2.4. Section 257 confers powers on the Appellate Tribunal to make a direct reference to the Supreme Court if it is of the opinion that on account of a Conflict of judicial dicta amongst various High Courts, it is expedient that the matter may be decided by the Supreme Court.

2.5. When the reference is made, the High Court will hear the question of law and render its advisory opinion. Anyone aggrieved by the decision of the High Court on the reference, can appeal to the Supreme Court under Article 136 of the Constitution. If the Supreme Court entertains the appeal and decides the question of law, the same will be remitted to the Income Tax Appellate Tribunal who must dispose of the case in accordance with the opinion of the Supreme Court.

2.6. To appreciate the numerous stages through which an assessment proceeding moves, one may briefly recount the stages such as Income Tax Officer, Appellate Assistant Commissioner/Commissioner (Appeals), Income Tax Appellate Tribunal, reference under section 256(1), reference under section 256(2), a possible appeal at that stage under Article 136 to the Supreme Court of India and then back to the High Court. Vertically, there are as many as 8 stages of review with regard to an assessment order. It is said that the finding on a question of fact by the Appellate Tribunal is final and the advisory jurisdiction of the High Court in a reference under section 256(1) or 256(2), as the case may be, is confined to a question of law.

Though broadly stated the statement is correct, but anyone who has dealt with tax references knows how under the guise of inviting opinion on a question of law, findings of facts are tinkered with. One has merely to look at the form of reference on question of law either drawn up by the Appellate Tribunal or called for by the High Court. It always starts with: 'whether on the facts and in the circumstances of the case etc.'

2.7. Probably, this long cumbersome procedure has been borrowed from corresponding provisions of the Income Tax Act, 1952 of the United Kingdom with minor variations.

2.8. Apart from the relief by way of statutory appeals, a large number of writ petitions are filed questioning the correctness of the orders of the tax authorities under Article 226 of the Constitution to the High Court or Article 32 to the Supreme Court. Numerous writ petitions have been filed at the stage of issue of a mere notice invoking the extraordinary jurisdiction of the High Court or the Supreme Court on the ground that the mere issuance of notice is wholly without jurisdiction. If the matter is entertained, stay of further proceedings follows as matter of course. Proceedings at the initial stage are thus held up for decades and if the writ petition is finally rejected, the proceedings from the stage of notice would start after lapse of a decade or decades.

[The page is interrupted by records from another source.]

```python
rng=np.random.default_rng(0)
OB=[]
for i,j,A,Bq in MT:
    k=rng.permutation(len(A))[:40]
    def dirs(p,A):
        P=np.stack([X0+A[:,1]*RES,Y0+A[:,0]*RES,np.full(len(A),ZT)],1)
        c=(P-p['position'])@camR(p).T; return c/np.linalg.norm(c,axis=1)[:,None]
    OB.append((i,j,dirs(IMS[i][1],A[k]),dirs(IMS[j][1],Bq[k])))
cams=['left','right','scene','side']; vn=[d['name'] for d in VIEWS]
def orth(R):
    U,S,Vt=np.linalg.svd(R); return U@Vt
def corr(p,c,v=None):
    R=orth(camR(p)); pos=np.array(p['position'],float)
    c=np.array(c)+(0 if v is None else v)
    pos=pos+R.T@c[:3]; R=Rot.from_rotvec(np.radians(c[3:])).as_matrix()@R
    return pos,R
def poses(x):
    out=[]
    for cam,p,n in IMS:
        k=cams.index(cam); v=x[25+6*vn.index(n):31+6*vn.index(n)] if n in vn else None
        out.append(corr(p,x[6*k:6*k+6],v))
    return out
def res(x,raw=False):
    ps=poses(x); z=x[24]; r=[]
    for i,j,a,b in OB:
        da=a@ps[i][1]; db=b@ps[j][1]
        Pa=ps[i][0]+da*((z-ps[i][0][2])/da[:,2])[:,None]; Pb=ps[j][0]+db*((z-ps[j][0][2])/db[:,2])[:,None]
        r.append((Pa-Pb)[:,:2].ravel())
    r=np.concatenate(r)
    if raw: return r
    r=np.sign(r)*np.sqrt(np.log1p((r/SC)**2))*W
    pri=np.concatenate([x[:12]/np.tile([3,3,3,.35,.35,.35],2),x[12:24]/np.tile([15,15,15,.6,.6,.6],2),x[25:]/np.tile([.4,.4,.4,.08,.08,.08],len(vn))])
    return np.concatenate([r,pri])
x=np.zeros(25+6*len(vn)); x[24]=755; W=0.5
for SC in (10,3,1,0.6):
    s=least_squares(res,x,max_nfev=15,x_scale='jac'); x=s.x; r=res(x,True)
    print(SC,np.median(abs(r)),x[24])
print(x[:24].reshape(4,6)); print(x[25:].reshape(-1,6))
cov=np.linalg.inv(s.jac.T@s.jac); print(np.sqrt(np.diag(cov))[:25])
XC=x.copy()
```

If initially the jurisdiction of the High Court is invoked under Article 226 and the High Court declines to interfere at the stage of notice, not infrequently a petition for special leave to appeal under Article 136 is moved in the Supreme Court and cases are not unknown where it is entertained. It is equally not unknown that finally the contention was found to be frivolous. Yet and unscrupulous litigant delays the decision adverse to him by decades and wants undeserved respite from the tentacles of revenue laws.